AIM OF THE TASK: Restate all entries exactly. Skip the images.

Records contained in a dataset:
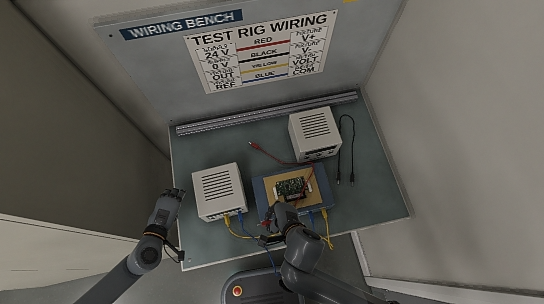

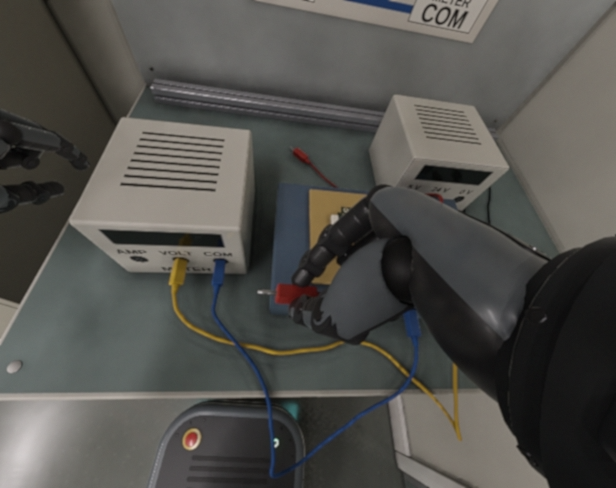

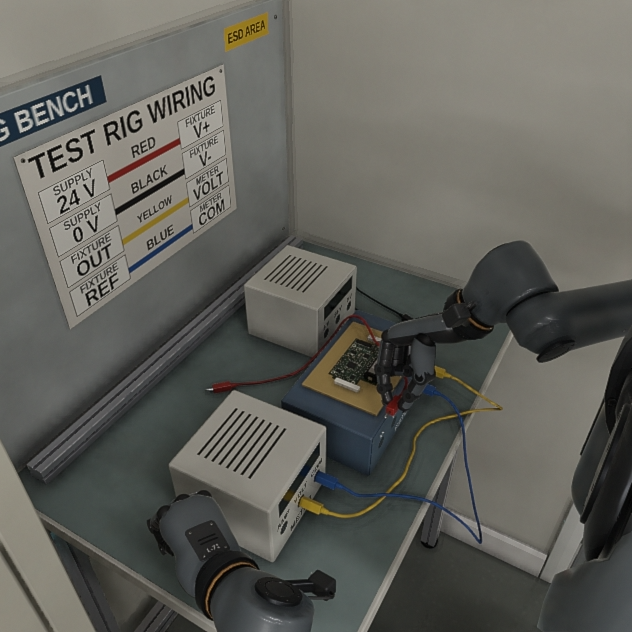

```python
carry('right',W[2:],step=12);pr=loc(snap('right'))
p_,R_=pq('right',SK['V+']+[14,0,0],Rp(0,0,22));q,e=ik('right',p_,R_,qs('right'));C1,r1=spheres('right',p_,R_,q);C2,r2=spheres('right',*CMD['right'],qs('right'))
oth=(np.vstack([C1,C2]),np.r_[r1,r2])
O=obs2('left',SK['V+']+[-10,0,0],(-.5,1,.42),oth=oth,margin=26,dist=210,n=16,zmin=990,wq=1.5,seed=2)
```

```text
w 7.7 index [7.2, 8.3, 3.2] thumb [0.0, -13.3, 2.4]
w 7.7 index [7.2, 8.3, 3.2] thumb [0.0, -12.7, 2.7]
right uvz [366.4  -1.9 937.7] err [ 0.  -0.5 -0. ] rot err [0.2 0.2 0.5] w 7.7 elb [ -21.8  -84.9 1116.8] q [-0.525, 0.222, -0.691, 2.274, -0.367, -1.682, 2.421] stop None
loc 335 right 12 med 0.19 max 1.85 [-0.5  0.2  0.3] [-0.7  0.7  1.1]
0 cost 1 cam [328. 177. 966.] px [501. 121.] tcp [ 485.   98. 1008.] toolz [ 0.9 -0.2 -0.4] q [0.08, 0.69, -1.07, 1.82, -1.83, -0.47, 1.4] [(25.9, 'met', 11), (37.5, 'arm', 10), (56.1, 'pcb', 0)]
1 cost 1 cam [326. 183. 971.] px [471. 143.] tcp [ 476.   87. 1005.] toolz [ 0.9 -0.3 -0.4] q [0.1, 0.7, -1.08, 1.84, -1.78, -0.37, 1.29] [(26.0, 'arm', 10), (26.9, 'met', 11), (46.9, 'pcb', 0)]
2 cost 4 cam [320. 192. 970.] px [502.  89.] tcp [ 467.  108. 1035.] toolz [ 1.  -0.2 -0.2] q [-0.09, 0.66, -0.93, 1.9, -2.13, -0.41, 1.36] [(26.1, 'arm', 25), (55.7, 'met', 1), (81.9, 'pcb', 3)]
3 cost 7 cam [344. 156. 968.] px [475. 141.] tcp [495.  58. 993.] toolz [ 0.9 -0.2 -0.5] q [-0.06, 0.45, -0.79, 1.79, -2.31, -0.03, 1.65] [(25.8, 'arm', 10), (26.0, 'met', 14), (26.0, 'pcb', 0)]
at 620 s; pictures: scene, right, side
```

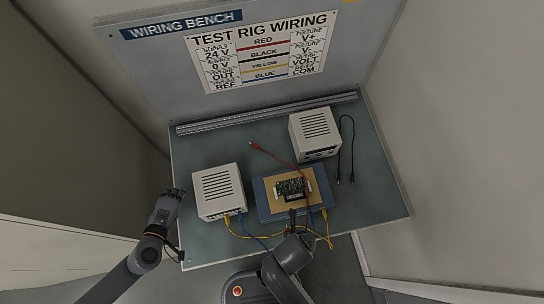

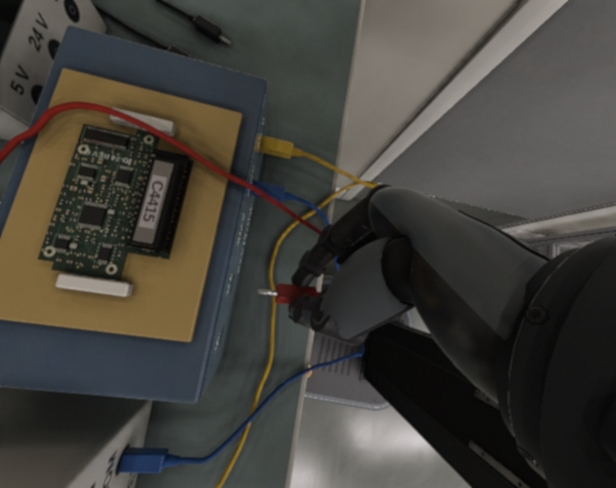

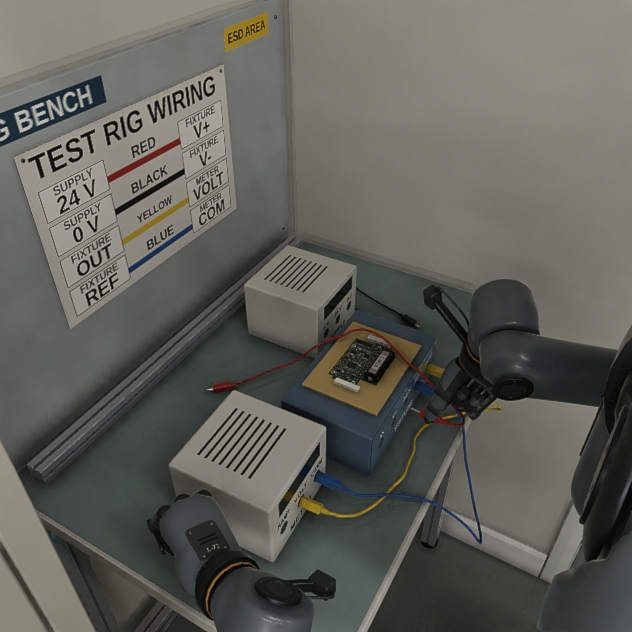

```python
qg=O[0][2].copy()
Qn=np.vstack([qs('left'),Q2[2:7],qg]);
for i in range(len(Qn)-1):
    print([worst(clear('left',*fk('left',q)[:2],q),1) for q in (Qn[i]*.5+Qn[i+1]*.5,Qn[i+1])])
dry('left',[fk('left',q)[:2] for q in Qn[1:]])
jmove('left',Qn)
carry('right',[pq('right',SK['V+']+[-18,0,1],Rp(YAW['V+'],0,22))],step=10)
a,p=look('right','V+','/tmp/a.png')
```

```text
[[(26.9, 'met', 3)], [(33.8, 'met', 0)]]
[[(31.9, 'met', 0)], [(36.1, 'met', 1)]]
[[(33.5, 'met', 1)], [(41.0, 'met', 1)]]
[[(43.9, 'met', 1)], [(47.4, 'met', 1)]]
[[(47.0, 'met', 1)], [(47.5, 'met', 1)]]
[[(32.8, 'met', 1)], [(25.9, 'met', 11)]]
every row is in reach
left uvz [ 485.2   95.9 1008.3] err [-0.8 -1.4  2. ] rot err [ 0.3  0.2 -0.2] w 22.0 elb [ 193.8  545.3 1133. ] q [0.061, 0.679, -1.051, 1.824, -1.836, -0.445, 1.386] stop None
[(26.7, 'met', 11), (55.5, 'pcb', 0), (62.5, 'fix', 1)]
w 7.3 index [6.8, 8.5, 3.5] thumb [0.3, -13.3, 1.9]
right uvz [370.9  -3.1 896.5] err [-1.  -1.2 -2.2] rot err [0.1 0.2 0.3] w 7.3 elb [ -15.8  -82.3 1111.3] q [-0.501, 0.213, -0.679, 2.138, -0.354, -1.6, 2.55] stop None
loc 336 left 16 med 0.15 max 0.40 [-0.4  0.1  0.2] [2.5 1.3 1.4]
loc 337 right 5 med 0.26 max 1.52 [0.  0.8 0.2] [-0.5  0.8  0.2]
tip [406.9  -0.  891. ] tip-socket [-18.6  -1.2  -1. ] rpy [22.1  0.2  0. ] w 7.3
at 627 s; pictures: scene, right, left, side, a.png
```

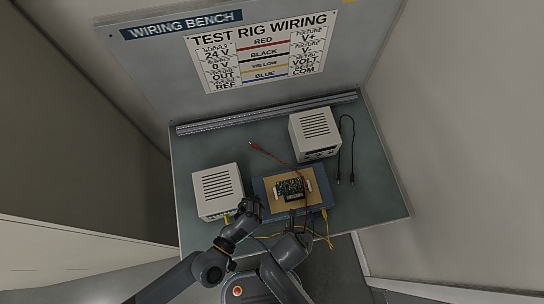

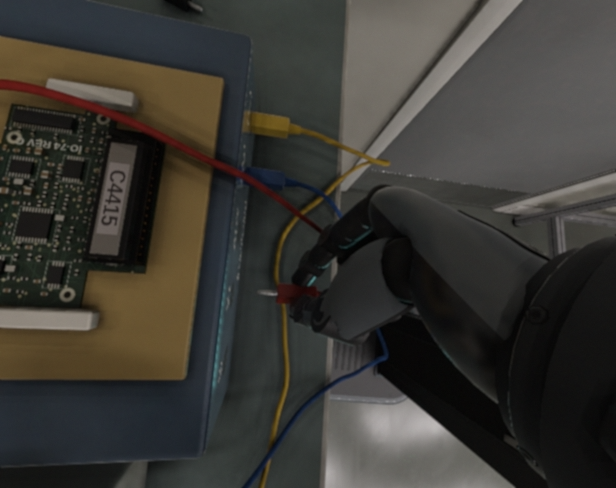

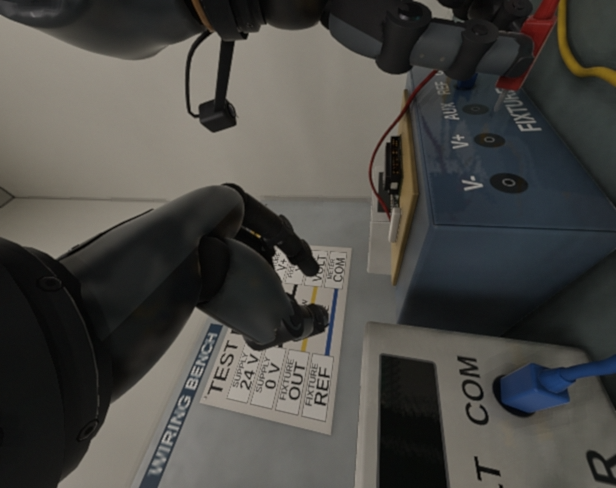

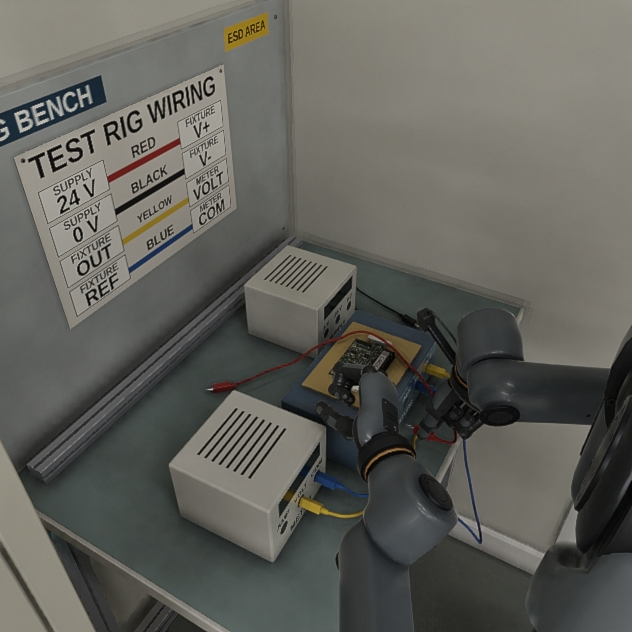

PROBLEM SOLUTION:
```python
carry('right',W[2:],step=12);pr=loc(snap('right'))
p_,R_=pq('right',SK['V+']+[14,0,0],Rp(0,0,22));q,e=ik('right',p_,R_,qs('right'));C1,r1=spheres('right',p_,R_,q);C2,r2=spheres('right',*CMD['right'],qs('right'))
oth=(np.vstack([C1,C2]),np.r_[r1,r2])
O=obs2('left',SK['V+']+[-10,0,0],(-.5,1,.42),oth=oth,margin=26,dist=210,n=16,zmin=990,wq=1.5,seed=2)
```

```text
w 7.7 index [7.2, 8.3, 3.2] thumb [0.0, -13.3, 2.4]
w 7.7 index [7.2, 8.3, 3.2] thumb [0.0, -12.7, 2.7]
right uvz [366.4  -1.9 937.7] err [ 0.  -0.5 -0. ] rot err [0.2 0.2 0.5] w 7.7 elb [ -21.8  -84.9 1116.8] q [-0.525, 0.222, -0.691, 2.274, -0.367, -1.682, 2.421] stop None
loc 335 right 12 med 0.19 max 1.85 [-0.5  0.2  0.3] [-0.7  0.7  1.1]
0 cost 1 cam [328. 177. 966.] px [501. 121.] tcp [ 485.   98. 1008.] toolz [ 0.9 -0.2 -0.4] q [0.08, 0.69, -1.07, 1.82, -1.83, -0.47, 1.4] [(25.9, 'met', 11), (37.5, 'arm', 10), (56.1, 'pcb', 0)]
1 cost 1 cam [326. 183. 971.] px [471. 143.] tcp [ 476.   87. 1005.] toolz [ 0.9 -0.3 -0.4] q [0.1, 0.7, -1.08, 1.84, -1.78, -0.37, 1.29] [(26.0, 'arm', 10), (26.9, 'met', 11), (46.9, 'pcb', 0)]
2 cost 4 cam [320. 192. 970.] px [502.  89.] tcp [ 467.  108. 1035.] toolz [ 1.  -0.2 -0.2] q [-0.09, 0.66, -0.93, 1.9, -2.13, -0.41, 1.36] [(26.1, 'arm', 25), (55.7, 'met', 1), (81.9, 'pcb', 3)]
3 cost 7 cam [344. 156. 968.] px [475. 141.] tcp [495.  58. 993.] toolz [ 0.9 -0.2 -0.5] q [-0.06, 0.45, -0.79, 1.79, -2.31, -0.03, 1.65] [(25.8, 'arm', 10), (26.0, 'met', 14), (26.0, 'pcb', 0)]
at 620 s; pictures: scene, right, side
```




```python
qg=O[0][2].copy()
Qn=np.vstack([qs('left'),Q2[2:7],qg]);
for i in range(len(Qn)-1):
    print([worst(clear('left',*fk('left',q)[:2],q),1) for q in (Qn[i]*.5+Qn[i+1]*.5,Qn[i+1])])
dry('left',[fk('left',q)[:2] for q in Qn[1:]])
jmove('left',Qn)
carry('right',[pq('right',SK['V+']+[-18,0,1],Rp(YAW['V+'],0,22))],step=10)
a,p=look('right','V+','/tmp/a.png')
```

```text
[[(26.9, 'met', 3)], [(33.8, 'met', 0)]]
[[(31.9, 'met', 0)], [(36.1, 'met', 1)]]
[[(33.5, 'met', 1)], [(41.0, 'met', 1)]]
[[(43.9, 'met', 1)], [(47.4, 'met', 1)]]
[[(47.0, 'met', 1)], [(47.5, 'met', 1)]]
[[(32.8, 'met', 1)], [(25.9, 'met', 11)]]
every row is in reach
left uvz [ 485.2   95.9 1008.3] err [-0.8 -1.4  2. ] rot err [ 0.3  0.2 -0.2] w 22.0 elb [ 193.8  545.3 1133. ] q [0.061, 0.679, -1.051, 1.824, -1.836, -0.445, 1.386] stop None
[(26.7, 'met', 11), (55.5, 'pcb', 0), (62.5, 'fix', 1)]
w 7.3 index [6.8, 8.5, 3.5] thumb [0.3, -13.3, 1.9]
right uvz [370.9  -3.1 896.5] err [-1.  -1.2 -2.2] rot err [0.1 0.2 0.3] w 7.3 elb [ -15.8  -82.3 1111.3] q [-0.501, 0.213, -0.679, 2.138, -0.354, -1.6, 2.55] stop None
loc 336 left 16 med 0.15 max 0.40 [-0.4  0.1  0.2] [2.5 1.3 1.4]
loc 337 right 5 med 0.26 max 1.52 [0.  0.8 0.2] [-0.5  0.8  0.2]
tip [406.9  -0.  891. ] tip-socket [-18.6  -1.2  -1. ] rpy [22.1  0.2  0. ] w 7.3
at 627 s; pictures: scene, right, left, side, a.png
```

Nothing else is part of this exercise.